| name | domain-healthcare |
| description | Healthcare data science rules: encounter-based grain, clinical coding hierarchies, cost allocation, NULL semantics in clinical data. |
Healthcare Data Science
Driving Table
When aggregating clinical metrics, drive FROM the fact/event table (encounters, procedures, diagnoses), not the dimension table (patients, providers). Patients with zero encounters MUST NOT appear in utilization reports - they have no data to aggregate.
Encounter-Based Grain
One patient encounter generates multiple diagnoses, procedures, medications, and cost entries. The grain of clinical fact tables is the EVENT (diagnosis, procedure), not the encounter or patient.
Do NOT aggregate to patient level without first verifying whether the task asks for patient-level or encounter-level output. Premature patient-level aggregation destroys per-encounter detail.
Clinical Code Hierarchies
Healthcare coding systems are hierarchical - a parent code rolls up child codes:
- ICD (International Classification of Diseases) - diagnoses and conditions
- CPT (Current Procedural Terminology) - physician procedures
- HCPCS (Healthcare Common Procedure Coding System) - equipment, supplies, non-physician services
- SNOMED CT - clinical terms (conditions, procedures, substances)
- DRG (Diagnosis Related Groups) - inpatient payment grouping (MS-DRG for Medicare, APR-DRG for all-payer)
- NUCC (National Uniform Claim Committee) - provider taxonomy/specialty codes
- LOINC - lab tests and clinical observations
- NDC (National Drug Codes) - drug/medication identifiers
- RxNorm - normalized drug names
- NPI (National Provider Identifier) - provider identification
- APC (Ambulatory Payment Classification) - outpatient payment grouping
- Revenue Codes - facility billing line items
- Place of Service Codes - where care was delivered
When the task asks for a "condition" or "procedure category," check whether the project maps to a specific hierarchy level. Use the mapping table's grain, not a substring of the code.
When multiple codes map to one encounter, the encounter appears multiple times in the fact table - this is correct grain, not a duplicate.
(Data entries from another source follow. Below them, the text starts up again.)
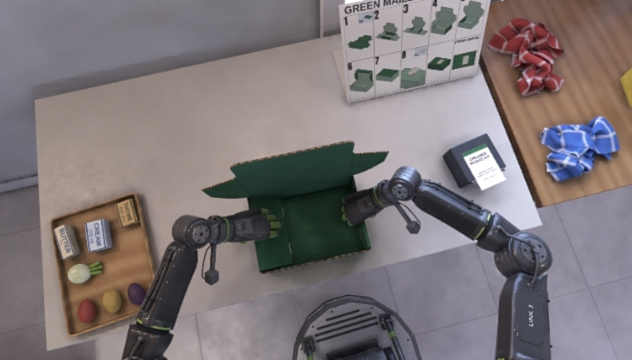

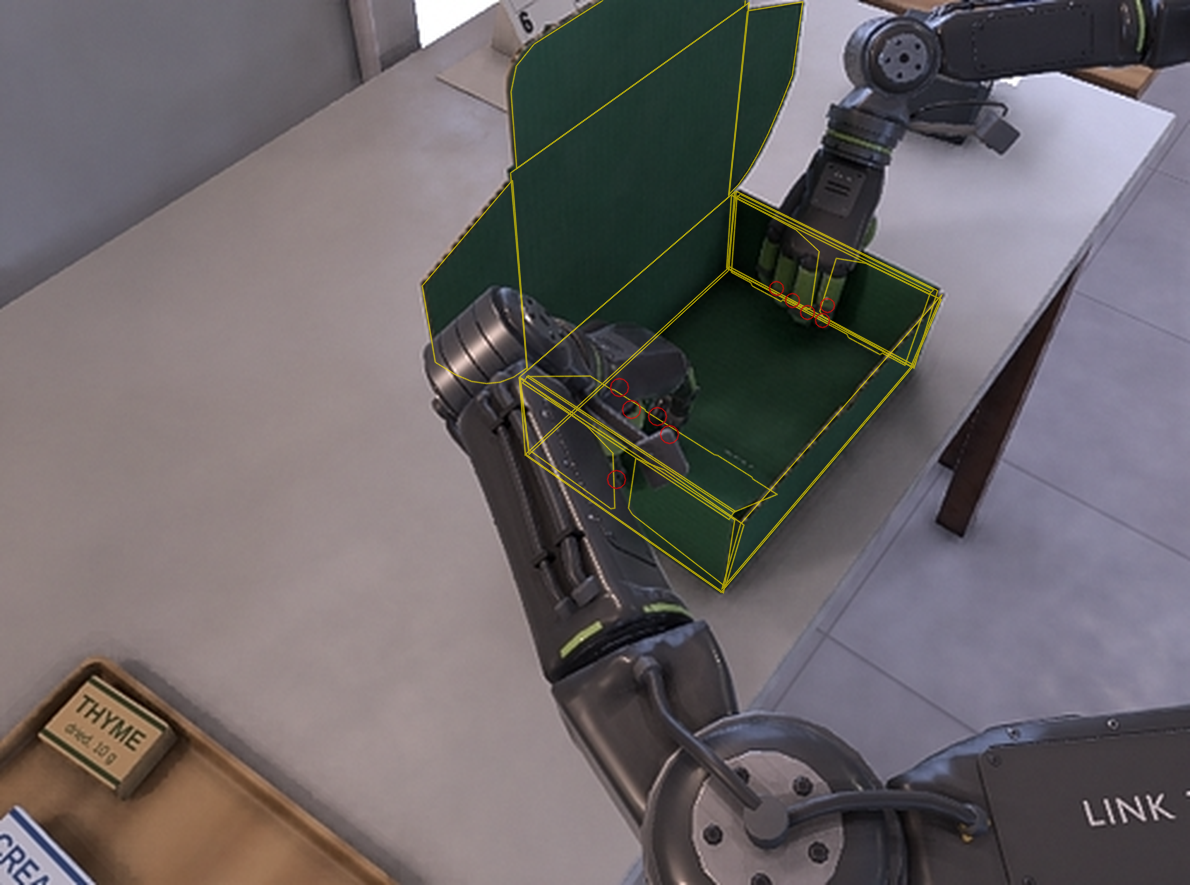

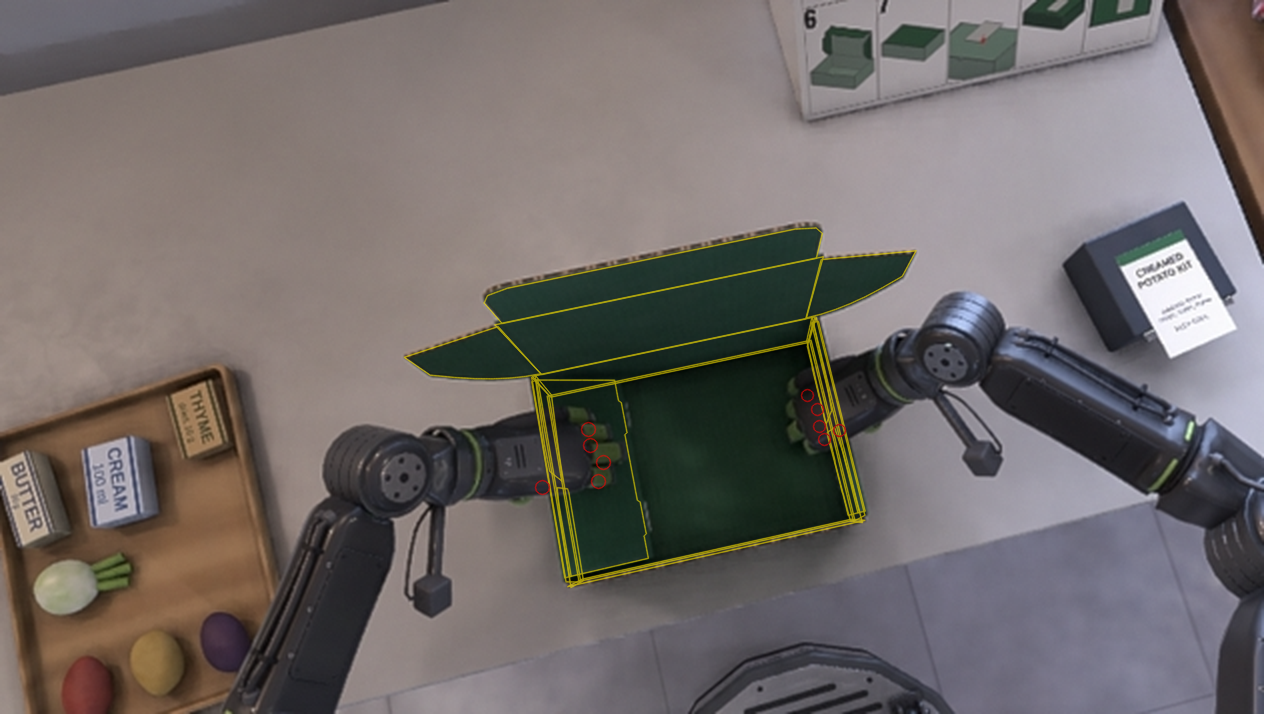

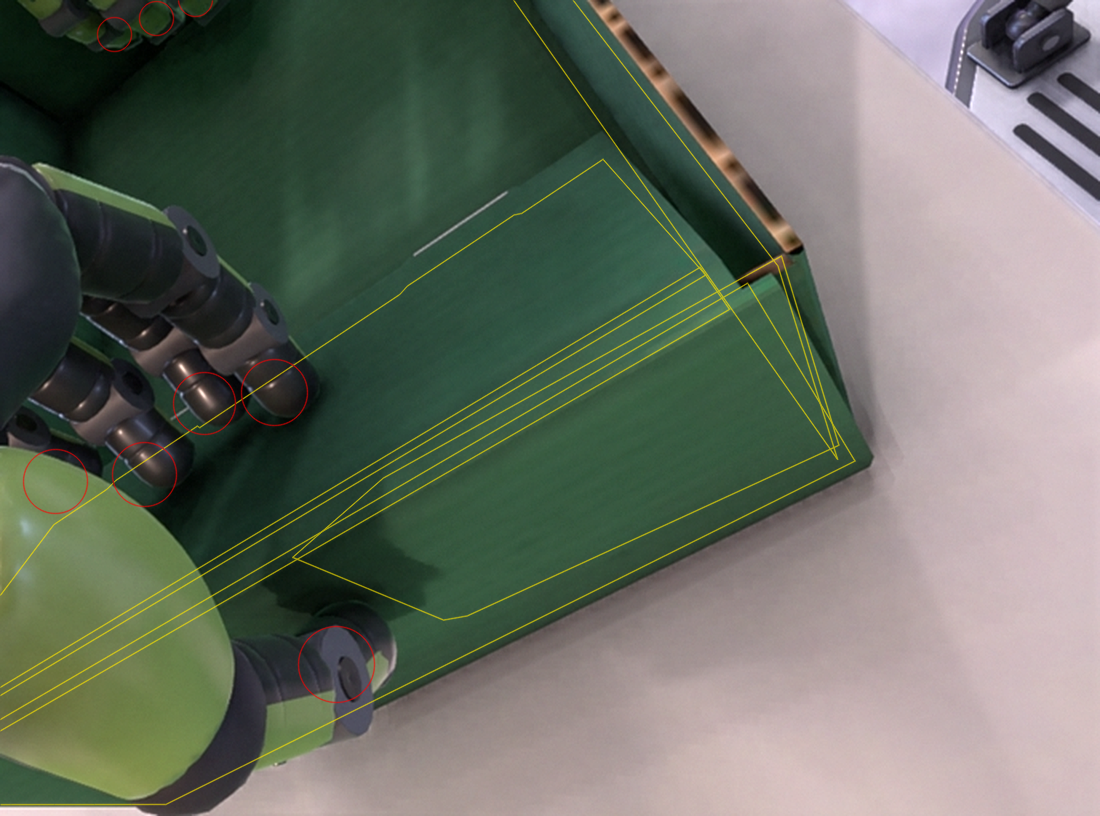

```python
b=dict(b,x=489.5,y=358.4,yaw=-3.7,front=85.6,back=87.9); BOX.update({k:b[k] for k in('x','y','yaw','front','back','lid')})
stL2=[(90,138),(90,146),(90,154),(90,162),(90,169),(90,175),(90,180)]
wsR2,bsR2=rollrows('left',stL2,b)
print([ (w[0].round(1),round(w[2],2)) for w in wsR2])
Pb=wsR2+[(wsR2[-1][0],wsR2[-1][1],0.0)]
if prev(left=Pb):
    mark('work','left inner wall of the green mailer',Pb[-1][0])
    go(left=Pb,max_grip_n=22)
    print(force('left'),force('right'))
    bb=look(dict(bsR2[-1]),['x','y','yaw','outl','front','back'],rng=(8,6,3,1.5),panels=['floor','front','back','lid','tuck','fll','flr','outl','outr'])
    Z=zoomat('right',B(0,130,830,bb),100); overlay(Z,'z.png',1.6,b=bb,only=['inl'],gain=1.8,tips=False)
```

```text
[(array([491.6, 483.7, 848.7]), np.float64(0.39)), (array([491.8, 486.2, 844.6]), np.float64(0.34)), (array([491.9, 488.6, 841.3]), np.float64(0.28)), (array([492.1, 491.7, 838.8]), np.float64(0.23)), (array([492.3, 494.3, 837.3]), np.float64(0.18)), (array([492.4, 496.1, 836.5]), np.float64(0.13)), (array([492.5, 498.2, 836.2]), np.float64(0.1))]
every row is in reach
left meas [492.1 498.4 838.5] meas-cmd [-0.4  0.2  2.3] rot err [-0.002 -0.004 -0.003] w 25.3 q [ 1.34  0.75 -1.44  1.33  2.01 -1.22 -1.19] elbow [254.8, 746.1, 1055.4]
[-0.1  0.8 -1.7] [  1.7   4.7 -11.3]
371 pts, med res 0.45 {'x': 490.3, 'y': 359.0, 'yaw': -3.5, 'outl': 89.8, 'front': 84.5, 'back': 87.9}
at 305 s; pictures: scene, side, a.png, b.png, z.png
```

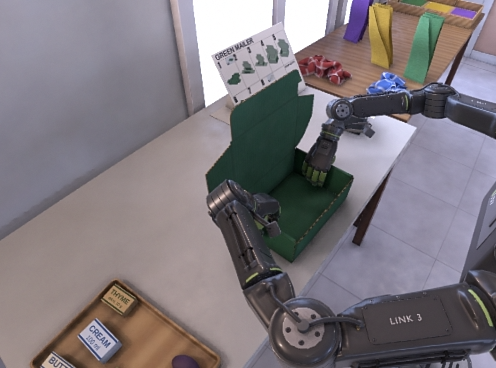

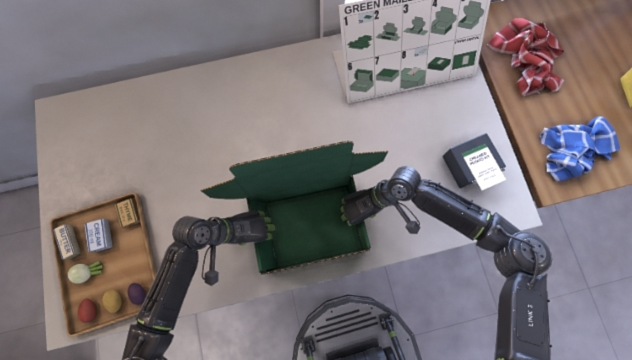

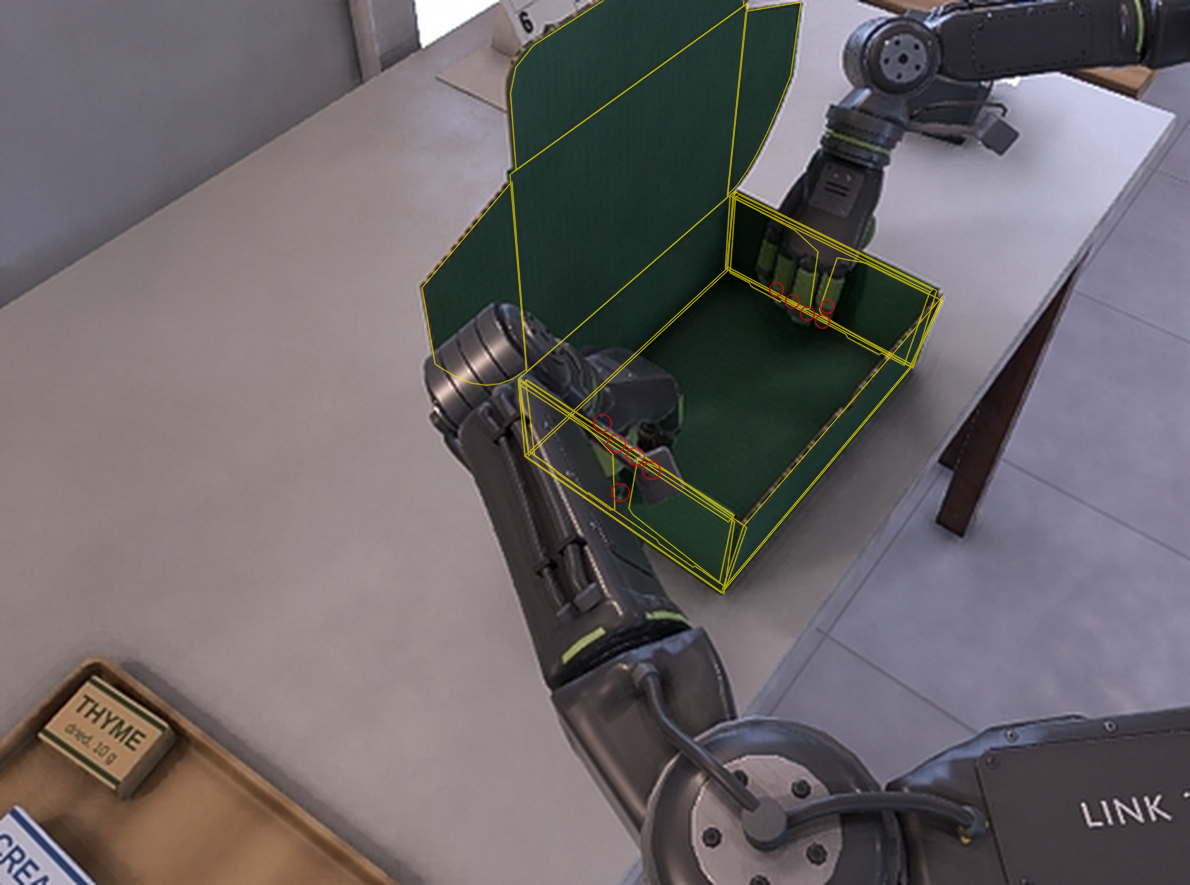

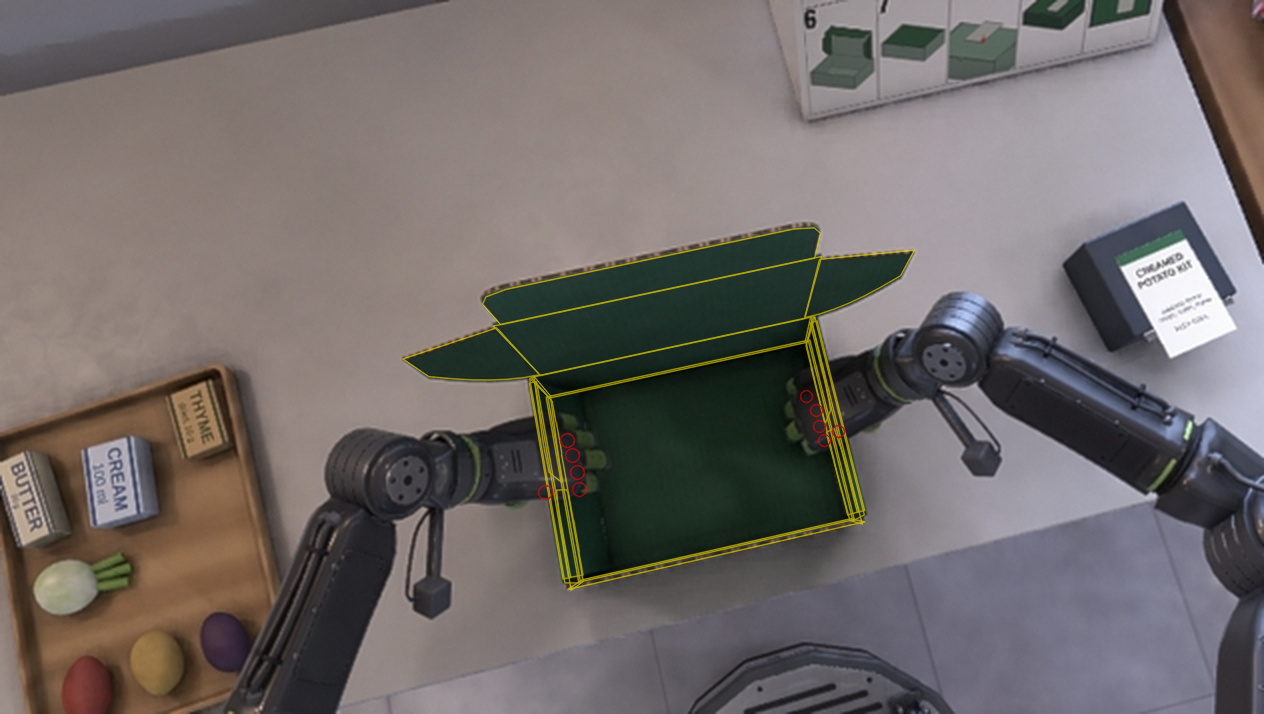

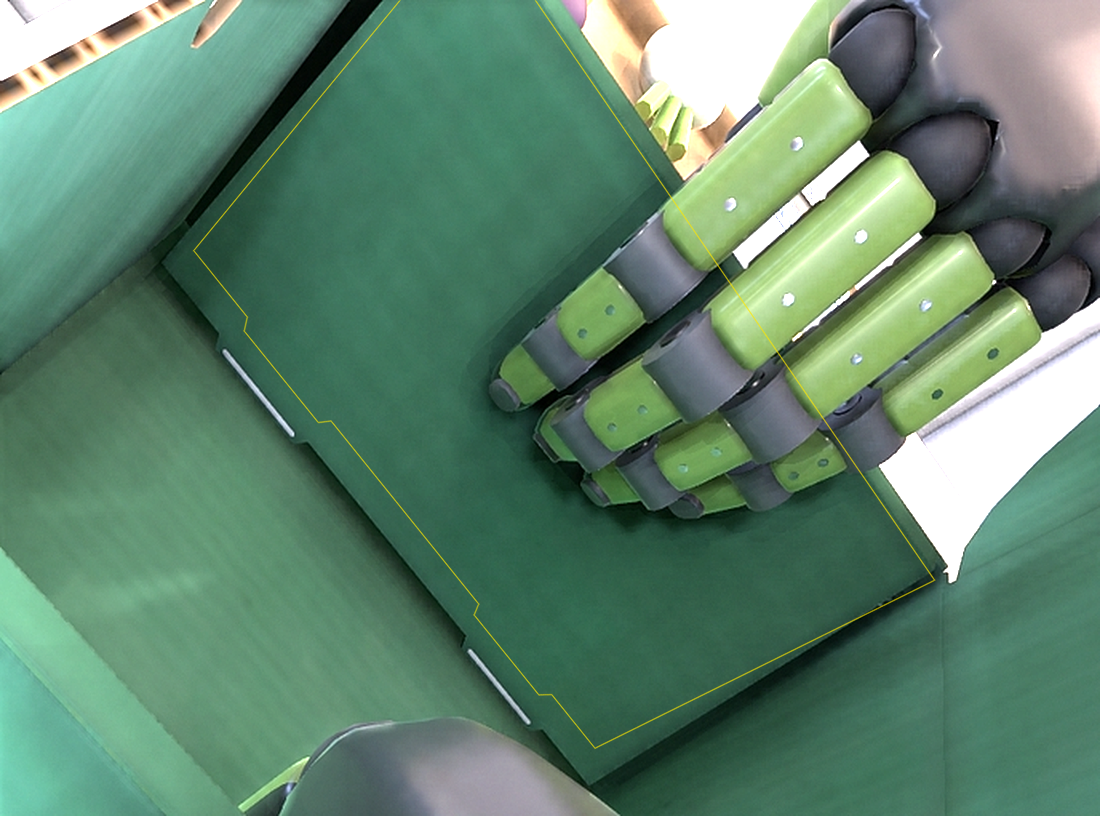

Taxonomy and Crosswalk Tables
When building a mapping between a complete taxonomy (all codes) and a partial crosswalk (only some codes have mappings), drive FROM the complete taxonomy table. LEFT JOIN the crosswalk onto it. Codes without a crosswalk mapping get NULL - that is correct, they are unmapped codes.
Driving from the crosswalk drops all codes that have no mapping, producing an incomplete taxonomy.
Cost Allocation
Healthcare costs are allocated across diagnoses and procedures within an encounter. SUM(cost) across all rows for a patient double-counts shared encounter costs.
When the task asks for "total cost," verify whether costs are pre-allocated (sum is correct) or shared (need to deduplicate by encounter first).
NULL Semantics
In clinical data, NULL means "not recorded," which is clinically different from "not present." A NULL diagnosis does NOT mean the patient is healthy - it means the data is incomplete.
NEVER filter NULL clinical columns unless the task explicitly excludes incomplete records. Filtering NULLs in clinical data silently drops patients with missing documentation.